Let’s not forget the kittens abandoned by Aria following the death of the neighbor. Those could have stayed at my house. I’m glad I resisted.

So here is the beautiful black cat, obviously well treated, therefore coming from a house that will have fed him well. He never seemed desperate. We thought he was just passing through, but he came back the following days. Not at all aggressive, he was already letting himself be taken in our arms. The other three cats ignored him, as they should, at first, and then probably lifted their cat shoulders. They had seen others, especially Minette, the oldest, strongest, it is the case to say it, with her big angora coat.

Cats have names, but nobody really calls them correctly. I don’t even remember Minette’s real name. I think it’s Clito. One calls her Princess, I called her Big Fatty for a long time. As for The White One, well, maybe that’s her only name after all. And the nimble Little Grey who wants to go out so badly and go on a five-, ten-minute adventure.

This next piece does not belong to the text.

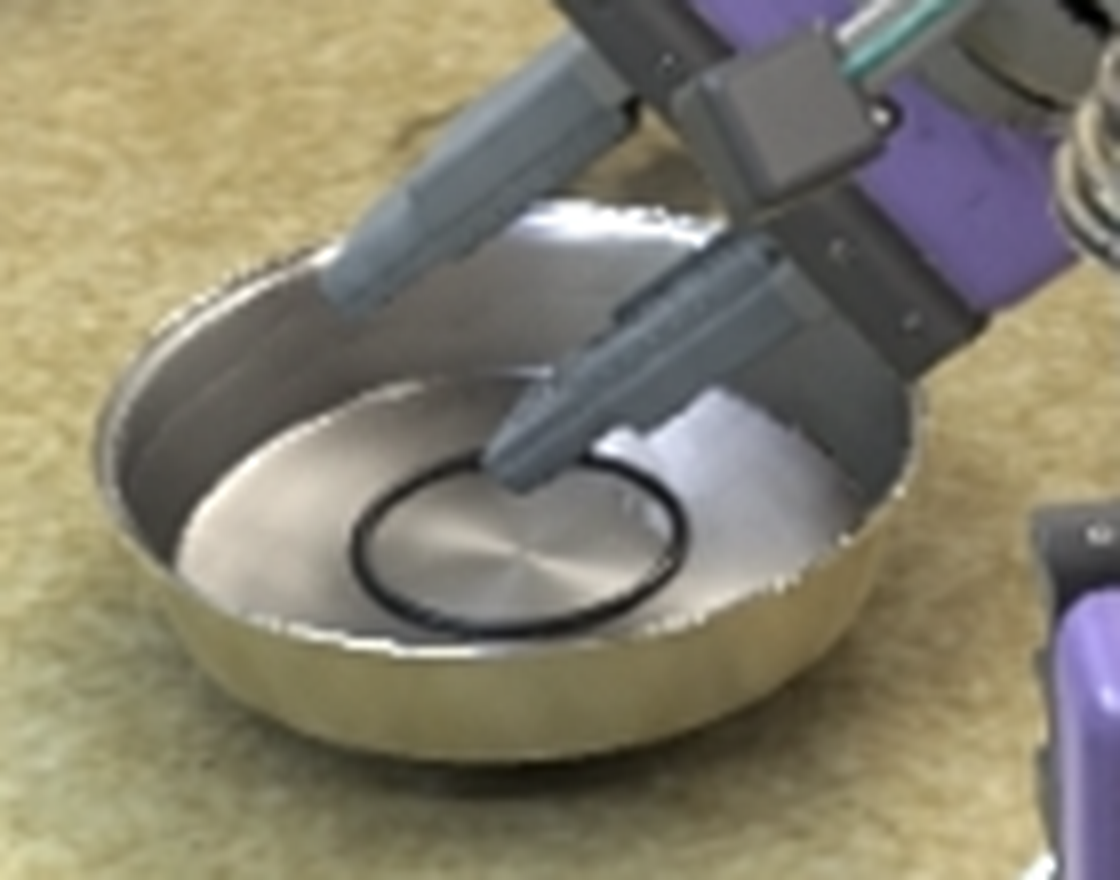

Finally, here comes Virus, the newcomer. I instead call him Covid and Laurent named him Placid because he’s so calm. In short, PCV, Placid-Covid-Virus.

The cat remains officially wandering. He gravitates around the house, sleeps in the house, wakes Yves up at 4:30 am because he’s hungry, lies on the couple’s bed. He is at home.

Often, in the morning or during the day, he comes meowing at my window, and not discreetly either. It is urgent, he seems to say, he wants to come in. After five insistent minutes, I decide to get out and go down the back stairs. Covid doesn’t let himself be prayed for, often taking advantage of this to turn me around, just to pass on to me all his parasitic love. I open the door of the neighbors who have started working in the front of the house, each in their own office.

Sometimes, one of them sends me by iMessage a "Thank you".

What will happen to Covid this winter? He probably won’t want to go out anymore. He’s not fat, and he doesn’t have Minette’s fur. But maybe he will do like Arthur or the others. He will go to live his destiny, blindly submitting to Darwin’s laws. You can expect anything with viruses.